Equivariant complex structures on homogeneous spaces and their cobordism classes

We consider compact homogeneous spaces G/H, where G is a compact connected Lie group and H is its closed connected subgroup of maximal rank. The aim of this paper is to provide an effective computation of the universal toric genus for the complex, almost complex and stable complex structures which are invariant under the canonical left action of the maximal torus T^k on G/H. As it is known, on G/H we may have many such structures and the computations of their toric genus in terms of fixed points for the same torus action give the constraints on possible collections of weights for the corresponding representations of T^k in the tangent spaces at the fixed points, as well as on the signs at these points. In that context, the effectiveness is also approached due to an explicit description of the relations between the weights and signs for an arbitrary couple of such structures.
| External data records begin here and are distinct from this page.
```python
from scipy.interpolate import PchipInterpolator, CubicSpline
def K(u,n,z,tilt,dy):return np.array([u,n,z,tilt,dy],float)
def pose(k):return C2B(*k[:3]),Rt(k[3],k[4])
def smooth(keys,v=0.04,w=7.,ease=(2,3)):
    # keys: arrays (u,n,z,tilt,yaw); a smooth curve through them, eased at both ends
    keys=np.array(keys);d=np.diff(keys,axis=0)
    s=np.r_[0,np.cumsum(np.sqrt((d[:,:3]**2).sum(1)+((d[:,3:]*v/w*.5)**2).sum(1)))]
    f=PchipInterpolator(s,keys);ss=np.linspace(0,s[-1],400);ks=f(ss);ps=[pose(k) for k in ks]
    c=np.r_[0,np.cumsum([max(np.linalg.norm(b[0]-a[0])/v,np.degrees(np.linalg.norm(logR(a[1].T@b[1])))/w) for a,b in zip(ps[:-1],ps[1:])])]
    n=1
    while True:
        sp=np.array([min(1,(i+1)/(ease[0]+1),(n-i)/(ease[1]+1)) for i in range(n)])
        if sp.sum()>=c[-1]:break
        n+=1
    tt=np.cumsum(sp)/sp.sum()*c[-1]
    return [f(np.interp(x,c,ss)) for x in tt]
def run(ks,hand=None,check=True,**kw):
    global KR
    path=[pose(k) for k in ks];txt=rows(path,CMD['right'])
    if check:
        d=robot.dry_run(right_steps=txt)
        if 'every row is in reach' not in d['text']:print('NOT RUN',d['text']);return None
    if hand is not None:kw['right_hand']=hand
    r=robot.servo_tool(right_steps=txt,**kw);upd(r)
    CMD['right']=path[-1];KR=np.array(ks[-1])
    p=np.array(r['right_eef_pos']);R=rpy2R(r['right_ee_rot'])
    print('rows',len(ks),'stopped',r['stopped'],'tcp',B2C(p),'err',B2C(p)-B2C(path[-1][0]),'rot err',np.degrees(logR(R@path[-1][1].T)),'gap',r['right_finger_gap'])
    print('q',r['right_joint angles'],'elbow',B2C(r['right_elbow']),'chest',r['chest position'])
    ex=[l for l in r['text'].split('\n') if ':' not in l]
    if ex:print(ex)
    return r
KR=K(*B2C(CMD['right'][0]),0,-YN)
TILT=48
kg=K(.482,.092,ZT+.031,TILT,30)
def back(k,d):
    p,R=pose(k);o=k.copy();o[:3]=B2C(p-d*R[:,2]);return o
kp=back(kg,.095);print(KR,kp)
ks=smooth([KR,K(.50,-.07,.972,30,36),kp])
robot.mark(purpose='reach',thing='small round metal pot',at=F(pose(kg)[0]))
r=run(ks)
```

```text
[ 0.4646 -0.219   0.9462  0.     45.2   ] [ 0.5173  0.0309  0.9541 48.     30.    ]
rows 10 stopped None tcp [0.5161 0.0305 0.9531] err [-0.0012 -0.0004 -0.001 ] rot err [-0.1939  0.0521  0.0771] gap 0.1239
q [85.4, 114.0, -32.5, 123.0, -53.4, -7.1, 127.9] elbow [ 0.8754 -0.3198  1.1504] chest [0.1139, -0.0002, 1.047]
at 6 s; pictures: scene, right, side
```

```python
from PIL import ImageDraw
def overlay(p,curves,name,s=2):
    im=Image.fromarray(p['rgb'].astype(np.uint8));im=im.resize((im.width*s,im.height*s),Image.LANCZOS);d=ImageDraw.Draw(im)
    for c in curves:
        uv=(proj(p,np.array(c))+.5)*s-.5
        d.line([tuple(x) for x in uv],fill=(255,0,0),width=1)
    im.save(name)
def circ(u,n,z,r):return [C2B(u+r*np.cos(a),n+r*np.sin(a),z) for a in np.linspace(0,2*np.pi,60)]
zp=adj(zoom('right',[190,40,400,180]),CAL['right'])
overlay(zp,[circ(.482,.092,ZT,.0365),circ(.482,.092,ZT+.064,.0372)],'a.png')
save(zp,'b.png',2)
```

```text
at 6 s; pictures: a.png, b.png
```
Special attention is devoted to the structures which are invariant under the canonical action of the group G. Using classical results, we obtain an explicit description of the weights and signs in this case. We consequently obtain an expression for the cobordism classes of such structures in terms of coefficients of the formal group law in cobordisms, as well as in terms of Chern numbers in cohomology. These computations require no information on the cohomology ring of the manifold G/H, but, on their own, give important relations in this ring. As an application we provide an explicit formula for the cobordism classes and characteristic numbers of the flag manifolds U(n)/T^n, Grassmann manifolds G_{n,k}=U(n)/(U(k)\times U(n-k)) and some particular interesting examples.